Leasburg Dam State Park

  • The trail system at Leasburg Dam State Park takes you through the variety of habitats found at the park, from the desert uplands to the riparian area along the Rio Grande. The Mogollon Trail along the river is ADA accessible and is an excellent place for birding.

Living Desert Zoo and Gardens State Park

  • The Ocotillo Trail is a 1-mile developed trail managed by the City of Carlsbad. The trailhead is south of the visitor center on Miehls Drive.
  • Walking through the zoo on the paved pathway is 1 mile.

Navajo Lake State Park

  • The 1.32 mile North San Juan River Trail is on the north side of the river, starting at the BLM parking area. It is a scenic walk along the river through cottonwood trees, willows, and rocky cliffs. The 1.93 mile South San Juan River Trail extends from the Crusher Hole Day Use Area to the Lower Flats Day Use Area, with an extension to Texas Hole Day Use Area.
  • The newly rehabilitated BOR Trail provides access from the BOR Day Use Area to the popluar fly fishing waters of the San Juan River.

Oliver Lee Memorial State Park

  • The Riparian Nature Trail starts at the visitor center, leading to the small pools of water at the mouth of Dog Canyon, and then follows the dry creek bed before heading back up to the ruins of Frenchy's Cabin (0.5 mile).

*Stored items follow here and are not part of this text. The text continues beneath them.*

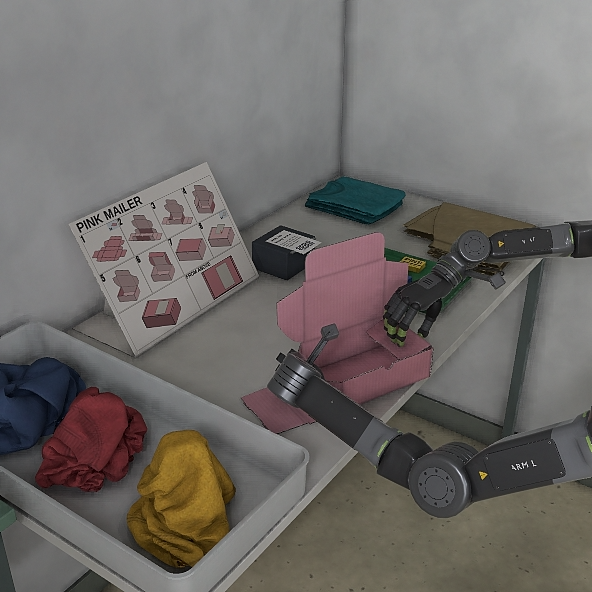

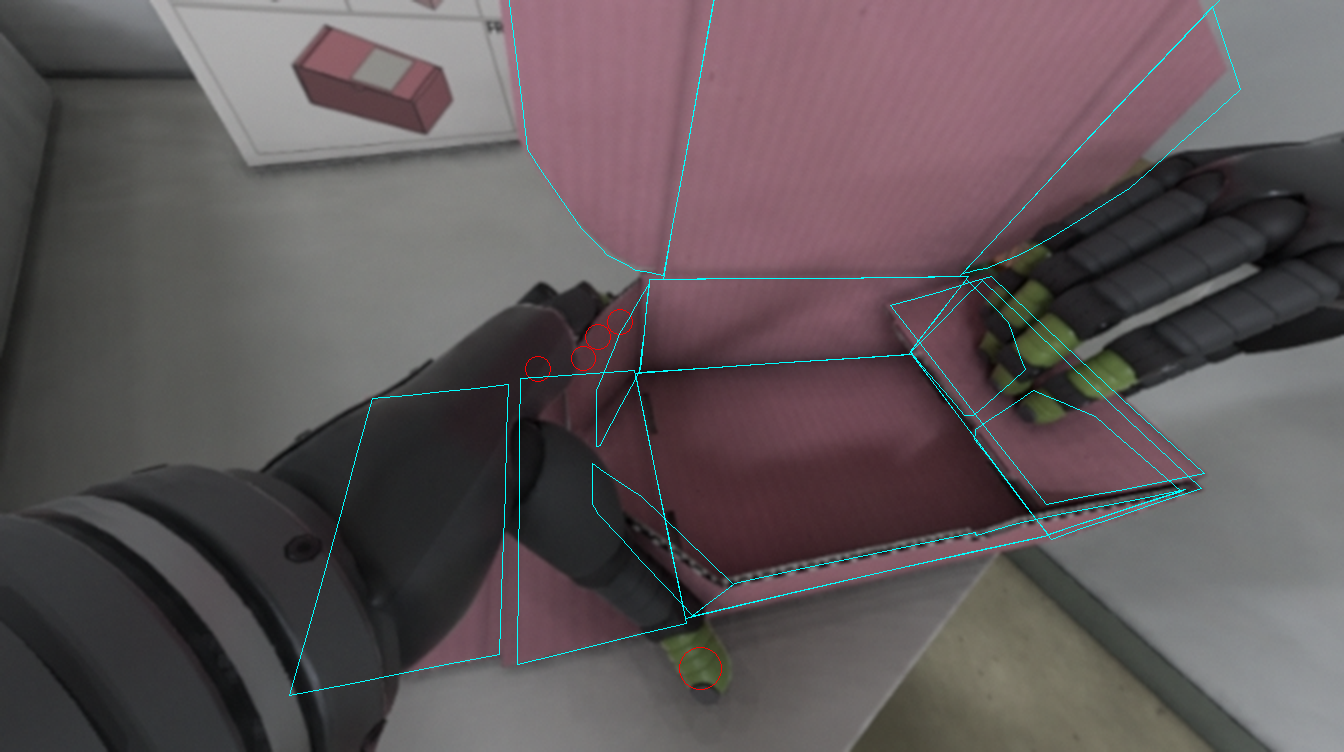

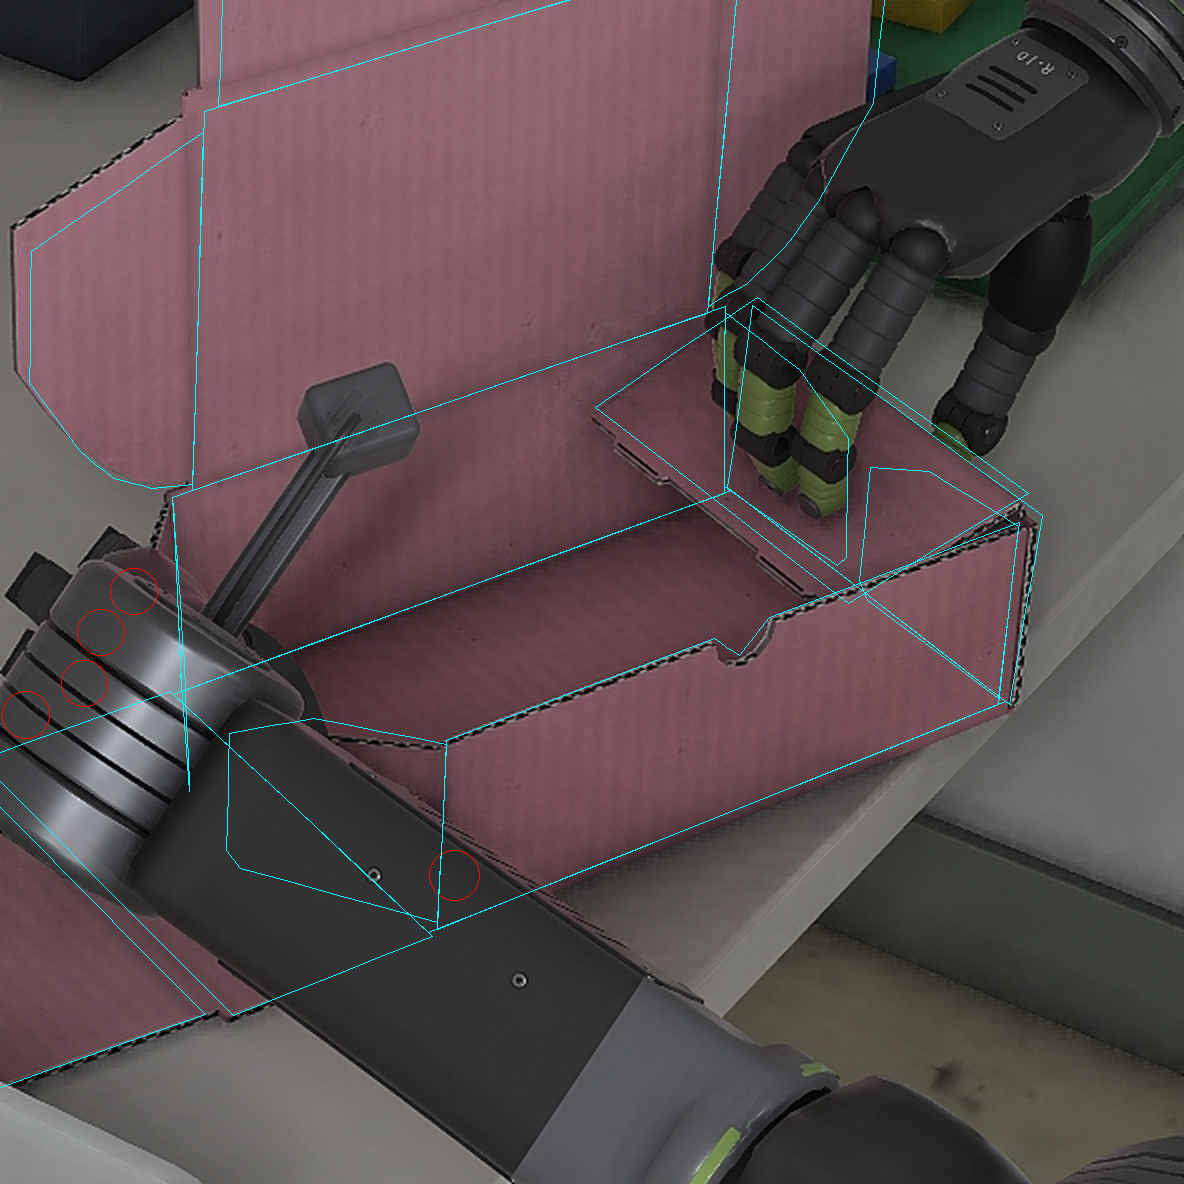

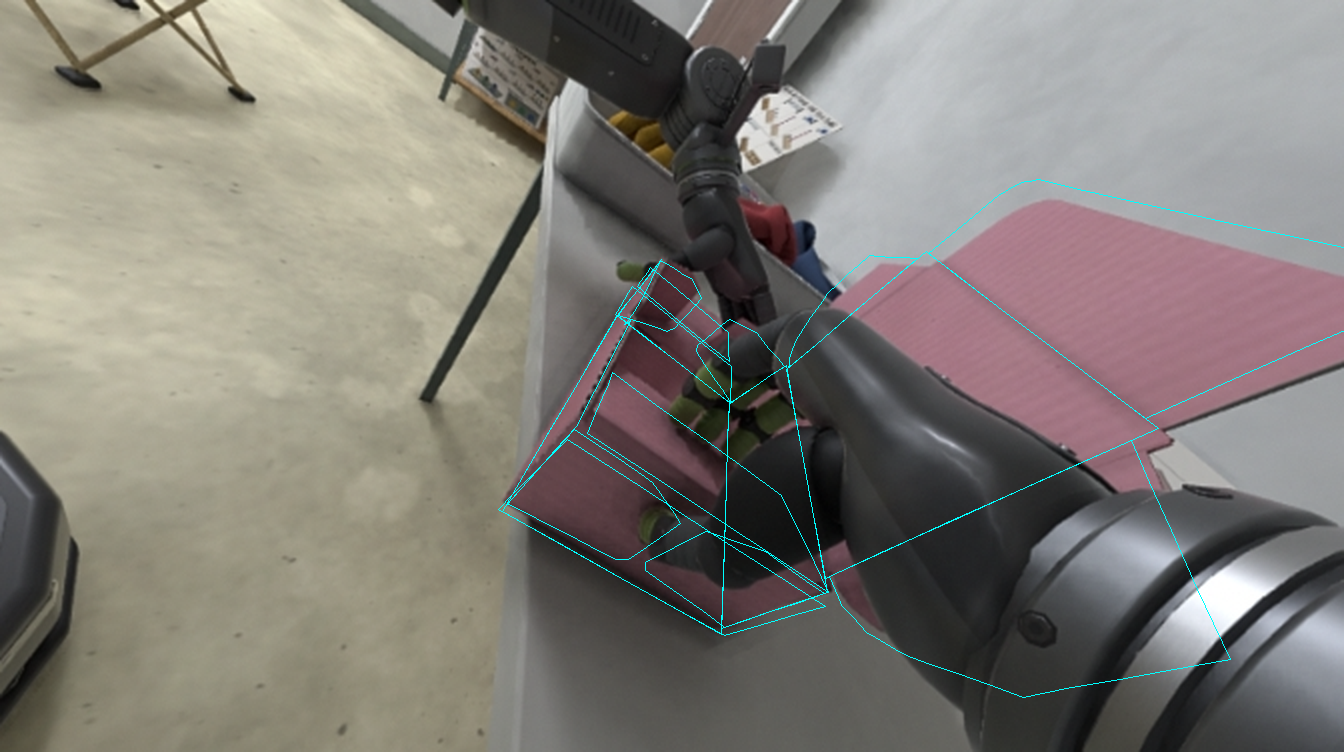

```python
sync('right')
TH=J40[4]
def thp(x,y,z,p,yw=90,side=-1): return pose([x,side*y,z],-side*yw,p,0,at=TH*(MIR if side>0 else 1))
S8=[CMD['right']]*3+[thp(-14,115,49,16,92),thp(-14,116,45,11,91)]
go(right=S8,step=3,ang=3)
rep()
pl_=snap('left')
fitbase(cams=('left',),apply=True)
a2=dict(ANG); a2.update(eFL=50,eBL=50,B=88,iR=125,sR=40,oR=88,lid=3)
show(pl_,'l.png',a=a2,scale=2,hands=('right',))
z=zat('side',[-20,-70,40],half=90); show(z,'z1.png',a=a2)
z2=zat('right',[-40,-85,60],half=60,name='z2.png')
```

The trail provides the opportunity to view a variety of riparian vegetation, an uncommon experience in the arid desert.
  • The Dog Canyon Trail begins next to the visitor center and leads to the Lincoln National Forest in a ½ mile. This difficult trail starts at 4,400' and climbs 5 miles up the mountain to 7,600', ending at Forest Road 90B.

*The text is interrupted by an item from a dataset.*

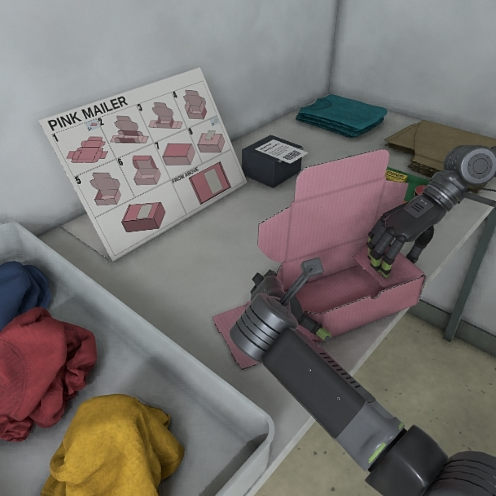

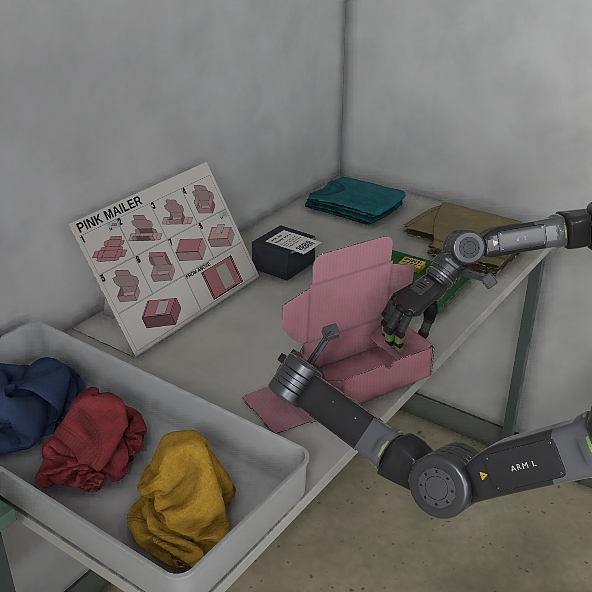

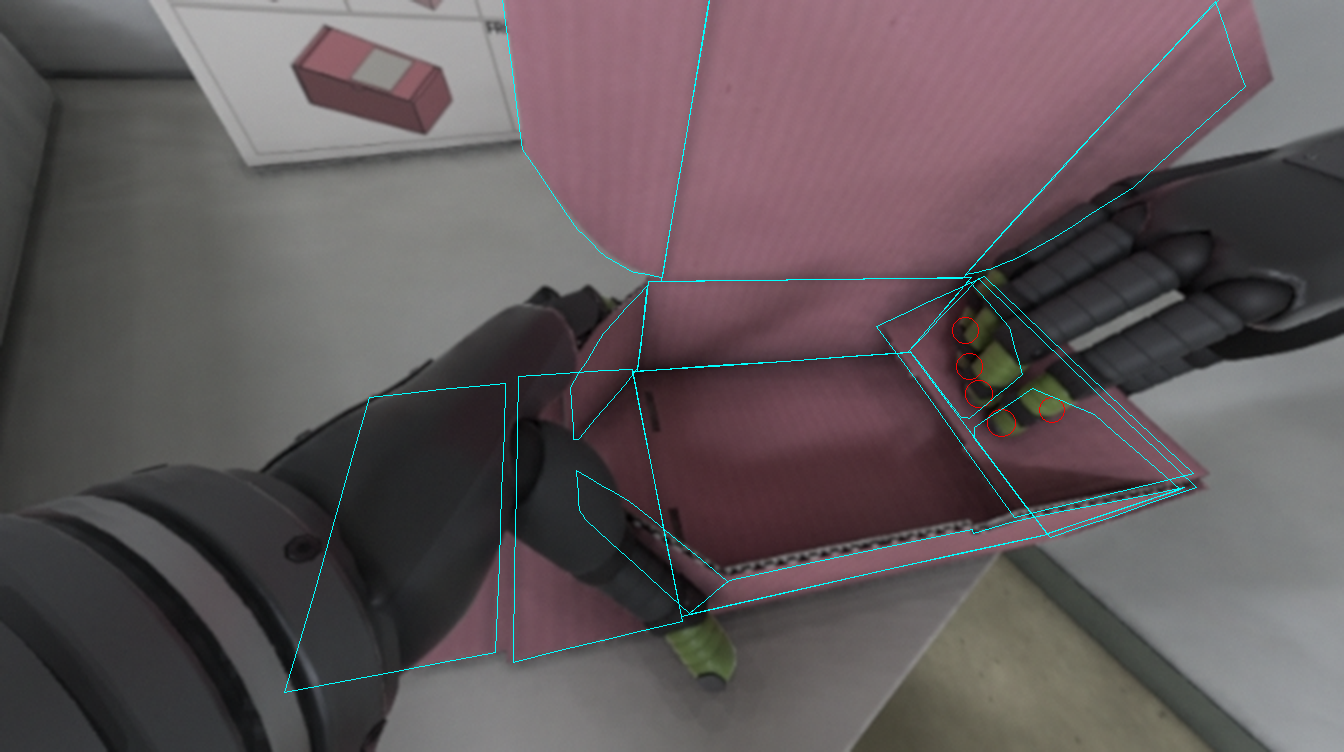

Rio Grande Nature Center State Park

  • The 1.7-mile network of trails between the Nature Center and the Rio Grande offers excellent birding opportunities. To ensure quality wildlife viewing, bicycles* and dogs are not permitted on the nature trails.
  • *Bikes and dogs can use the Candelaria Trail through the park to the Paseo del Bosque Trail (a 16-mile paved urban trail): .

Rockhound State Park

  • The Rockhound unit of the park: the 0.64-mile Jasper Trail starts at the visitor center and connects to the Thunder Egg Trail (0.78 mile), which provides access to the rocky slopes overlooking the park.
  • Spring Canyon: the ½ mile Lovers Leap Trail offers solitude and scenery as it climbs to a viewpoint in the Florida Mountains.

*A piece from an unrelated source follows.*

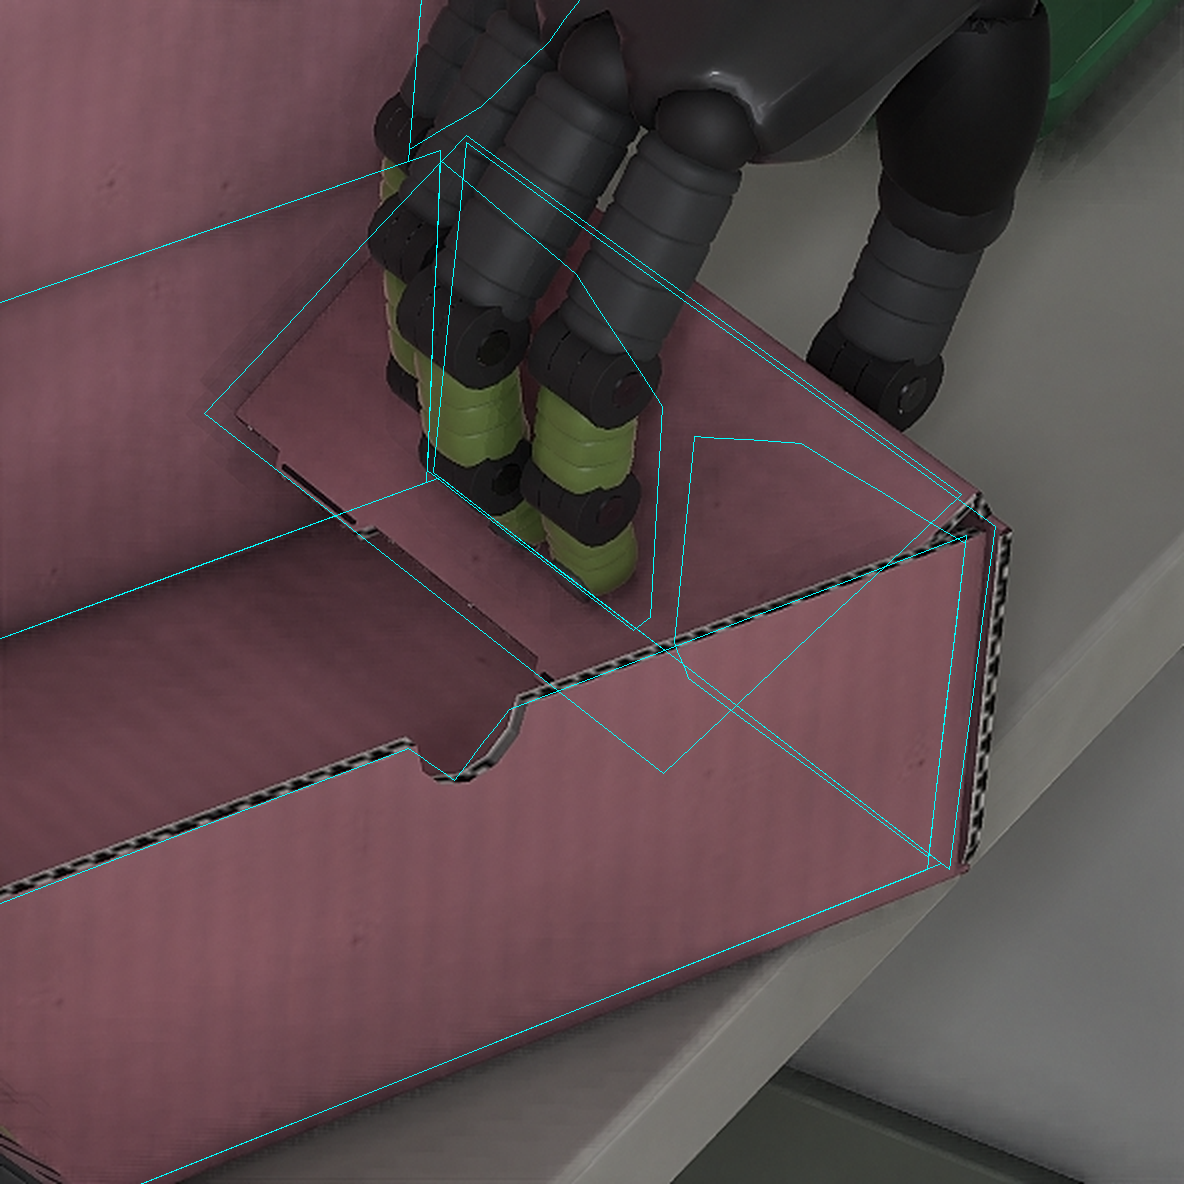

Sugarite Canyon State Park

  • The park boasts nearly 13 miles of trails, offering a variety of experiences and scenery, from an old coal camp and other related mining sites to fabulous views of the watershed. The 2011 Track Fire burned fiercely in some areas of the park, but the recovery offers educational opportunities about fire science and environmental restoration to the interested visitor .
  • Sugarite Canyon Trail Guide pdf.

Sumner Lake State Park

  • The Discovery Trail is a 0.35-mile trail linking the visitor center and the overlook to the south.
  • The Fox Run Trail is a 1.7-mile primitive trail that begins near the Eastside Campground and winds around a narrow arm of the lake.
  • Also starting at the Eastside Campground or the end of the Fox Run Trail is a network of dirt roads that can be used as a trail system, especially good for bicycles (be aware of vehicles on these roads).

Ute Lake State Park

  • The Ute Lake Nature Trail - This 1.75-mile network of primitive trails leads to benches at several overlooks north of the Logan Campground. The trail winds past the edge of a canyon with interesting geologic features. There are 2 picnic shelters on the trail.

Villanueva State Park

  • The Viewpoint Loop Trail & El Cerro Trail – The Viewpoint Loop Trail is a rugged, 2-mile primitive trail that climbs the rocky slopes high above the Pecos River.
  • The El Cerro Trail is 0.64 miles (one way) and has a more gradual climb to a view of the park from the north side of the river.
  • The River Trail starts at the end of the park road and follows the edge of the river for 0.28 mile.